The province’s transportation agency admits it’s still feeling the impacts of industry-wide construction price increases as it continues to plan out Hamilton’s $3.4 billion light rail transit (LRT) project.
During an update in front of a city hall committee Friday, Metrolinx didn’t have specific dates for when contracts will be awarded nor any potential increases in cost due to supply-chain shortages and labour issues.
“So we are all feeling the pressures within the marketplace of construction price increases. We don’t have new or updated estimates to share at this point,” Hamilton LRT vice-president Jason Fellen said.
“I can tell you that we carefully monitor the markets. Obviously, we’re very active in the markets as well with contractors across the region.”
The Crown agency told Global News in February of last year that building of the local LRT was being “closely monitored” amid trends in the supply chain that could bump costs and change the timeline for completion.
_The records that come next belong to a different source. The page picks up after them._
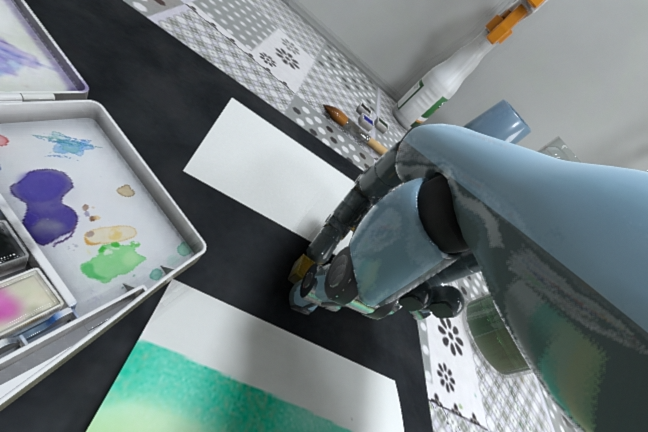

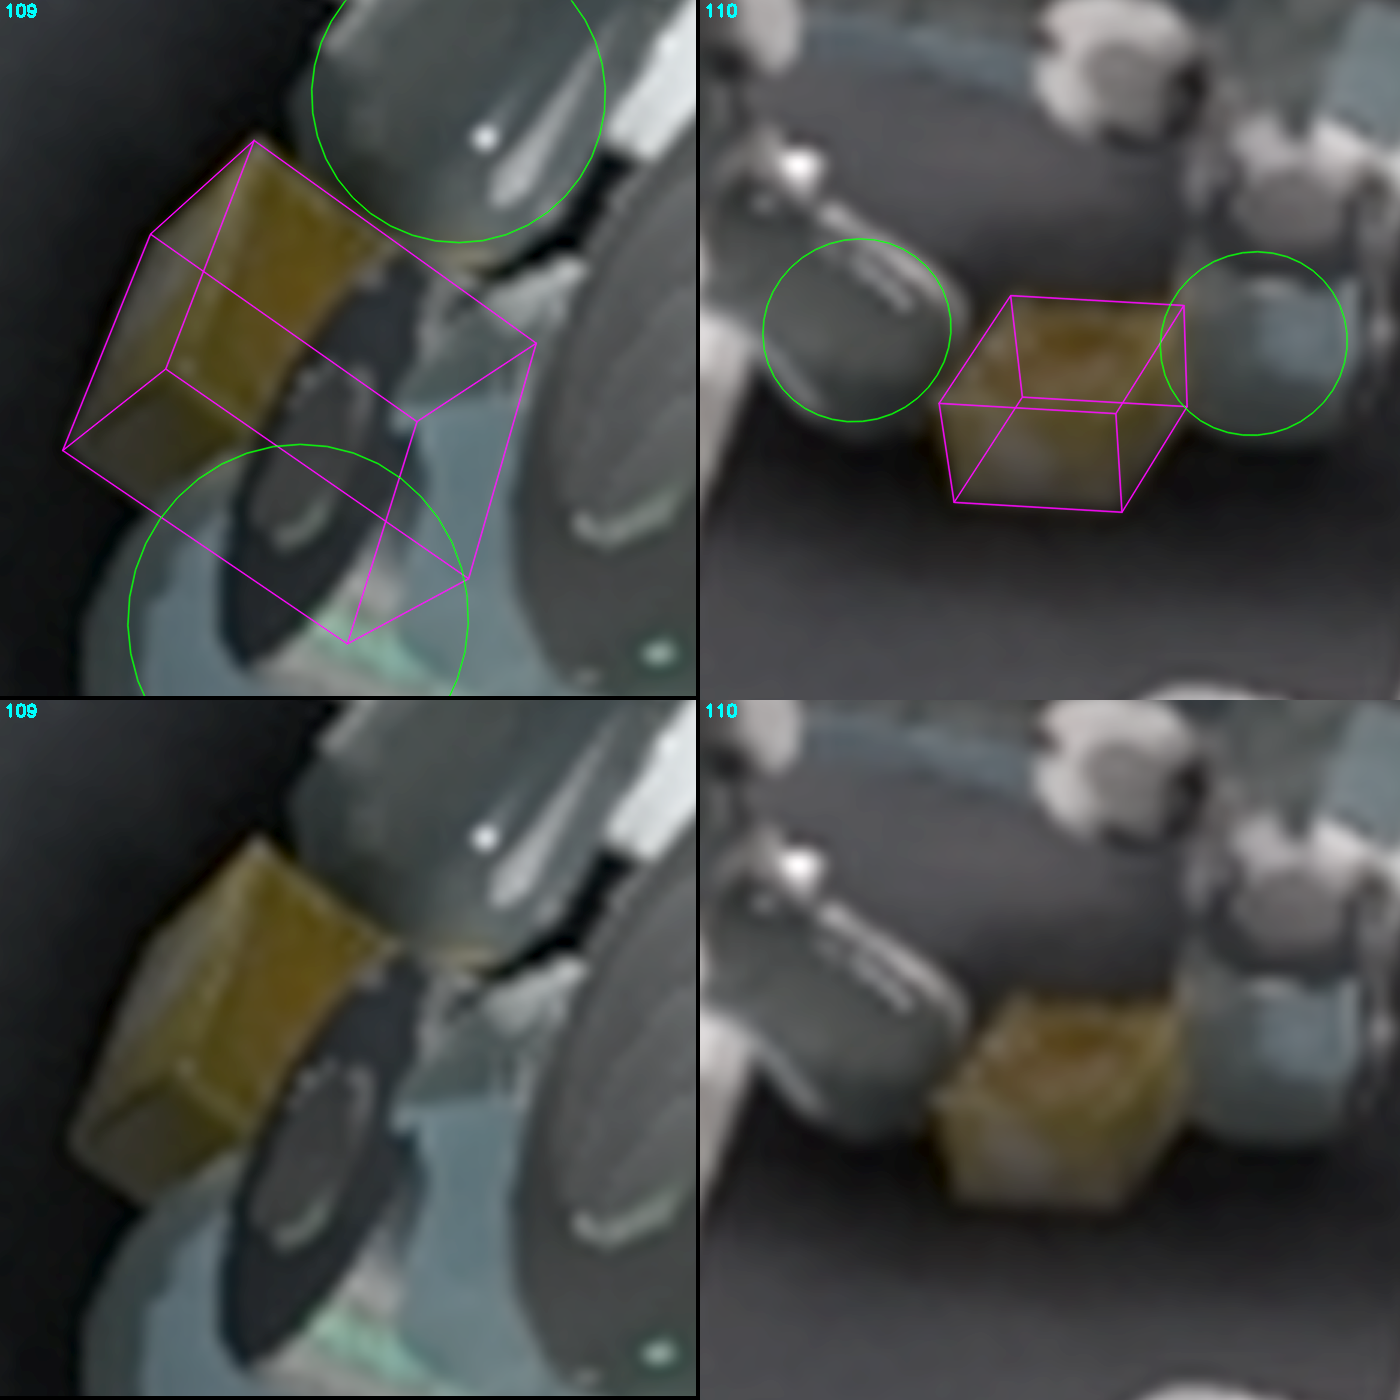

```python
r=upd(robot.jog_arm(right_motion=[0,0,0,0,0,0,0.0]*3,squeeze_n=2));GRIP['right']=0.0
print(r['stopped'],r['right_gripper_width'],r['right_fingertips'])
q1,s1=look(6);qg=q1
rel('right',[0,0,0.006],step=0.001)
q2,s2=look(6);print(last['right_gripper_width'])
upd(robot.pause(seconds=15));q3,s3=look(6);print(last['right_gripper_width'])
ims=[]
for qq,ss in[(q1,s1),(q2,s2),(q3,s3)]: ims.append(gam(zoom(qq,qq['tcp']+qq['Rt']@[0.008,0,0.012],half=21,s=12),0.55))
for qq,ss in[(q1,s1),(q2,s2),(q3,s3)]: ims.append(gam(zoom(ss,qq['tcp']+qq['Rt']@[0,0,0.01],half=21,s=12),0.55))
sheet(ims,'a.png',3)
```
Concerns were raised at that time by Hamilton Flamborough-Glanbrook MPP Donna Skelly who cited worry over the construction of Calgary’s $5.5-billion Green Line LRT extension.
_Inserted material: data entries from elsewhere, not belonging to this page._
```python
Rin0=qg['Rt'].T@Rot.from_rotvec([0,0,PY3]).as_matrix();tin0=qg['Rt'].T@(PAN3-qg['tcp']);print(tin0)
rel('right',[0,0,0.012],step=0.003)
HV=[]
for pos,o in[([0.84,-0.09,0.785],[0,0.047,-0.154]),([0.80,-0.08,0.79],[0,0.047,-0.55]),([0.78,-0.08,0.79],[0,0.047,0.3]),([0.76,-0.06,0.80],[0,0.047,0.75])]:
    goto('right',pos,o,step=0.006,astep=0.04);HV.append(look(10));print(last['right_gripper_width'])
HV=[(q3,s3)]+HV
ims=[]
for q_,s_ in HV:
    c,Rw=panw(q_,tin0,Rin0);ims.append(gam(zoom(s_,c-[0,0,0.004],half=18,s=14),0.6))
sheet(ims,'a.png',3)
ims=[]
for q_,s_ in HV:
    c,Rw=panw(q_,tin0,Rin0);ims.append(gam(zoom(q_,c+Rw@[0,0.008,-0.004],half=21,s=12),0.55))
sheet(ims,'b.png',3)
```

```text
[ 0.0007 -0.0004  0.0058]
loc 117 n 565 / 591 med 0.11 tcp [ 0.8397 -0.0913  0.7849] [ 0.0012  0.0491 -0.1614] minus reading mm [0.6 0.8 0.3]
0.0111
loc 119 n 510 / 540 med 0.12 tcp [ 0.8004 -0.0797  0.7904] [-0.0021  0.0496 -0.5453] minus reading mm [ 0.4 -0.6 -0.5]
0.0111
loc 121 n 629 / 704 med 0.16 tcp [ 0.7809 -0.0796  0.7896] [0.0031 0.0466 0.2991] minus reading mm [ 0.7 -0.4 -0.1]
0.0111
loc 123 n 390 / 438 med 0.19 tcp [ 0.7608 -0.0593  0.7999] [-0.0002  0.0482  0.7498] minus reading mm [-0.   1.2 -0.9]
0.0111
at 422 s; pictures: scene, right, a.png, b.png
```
“My concern is at what point do we say … is this going to become a $4 billion project? Is it going to become a $5 billion project?” the MPP told Global News at the time.
Cost overruns, including construction and ongoing operation of the line, were at the core of the Ford government’s decision in 2019 to scrap the Hamilton project.
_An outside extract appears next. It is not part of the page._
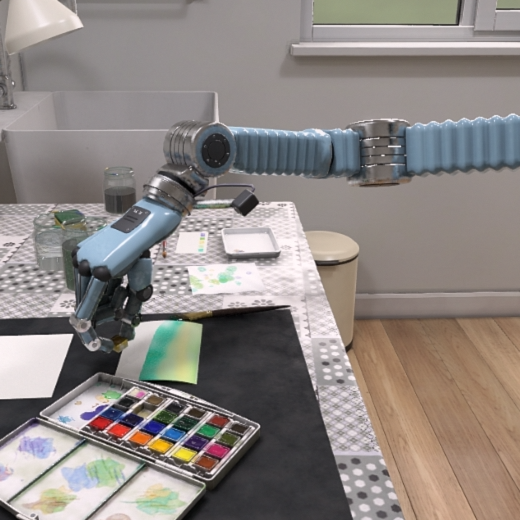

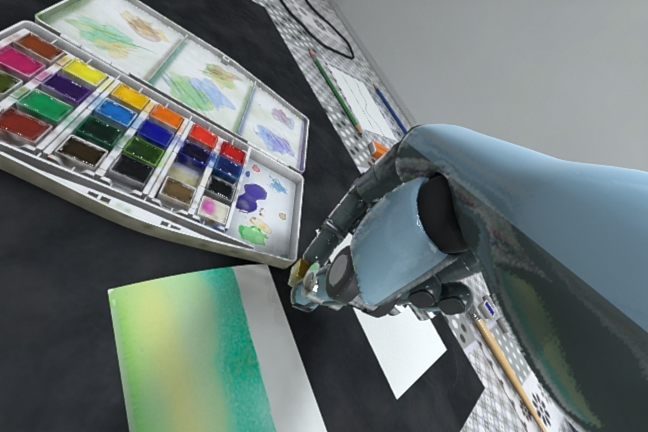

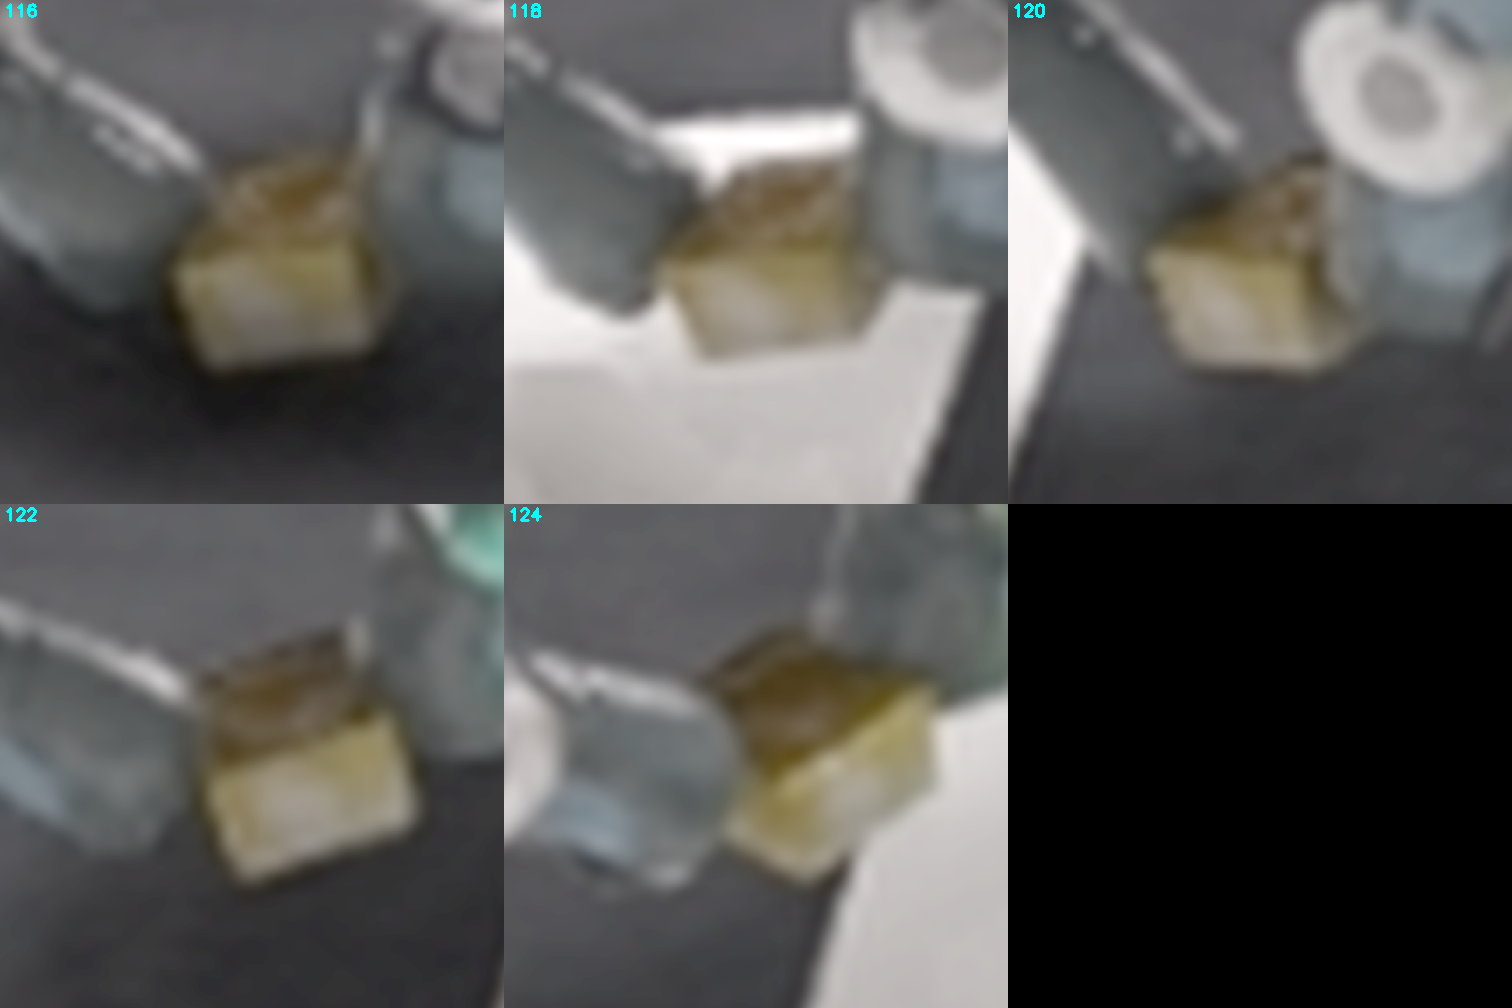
Hamilton’s LRT got back on the rails in May 2021 after an agreement was reached between the province and federal governments to jointly fund the 14-kilometre light rail.
The city of Hamilton is expected to keep fare revenue once the LRT is operational, but will be responsible for daily operating and maintenance costs.
The province is on the record saying it will cover cost overruns during construction, but Skelly submitted that they’re likely “not unlimited.”
In early 2022, project managers for Calgary’s LRT expansion opted to split a stage of the CTrain construction into smaller phases amid concerns of even being able to build a planned second stage.
The chair of the CTrain addition admitted delays with procurement for the utility relocation project in the Beltline and downtown core to make way for a tunnel.
Fellen told Hamilton’s committee Metrolinx is seeking to do something similar, creating two main packages to sort out “corridor complexities” via separate contracts to “leave a more manageable risk profile.”
The first package will deal with “high risk elements” like utility relocations and the moving of “urban realm elements” like roads, bridges and structures, expected to equate to roughly half of construction costs for the entire project.
Package two will focus on rails, guideways, the storage facility and the actual LRT vehicles.
“By removing or de-risking, to the extent we can, the early civil works, we create a clearer path for the second package focused on rail and LRT infrastructure,” Fellen explained.
“Where we will be doing select relocations of utilities … we hope to get them off of the corridor entirely.”
Fellen indicated that construction of the line from McMaster to Eastgate Square will likely begin in the west end before moving east.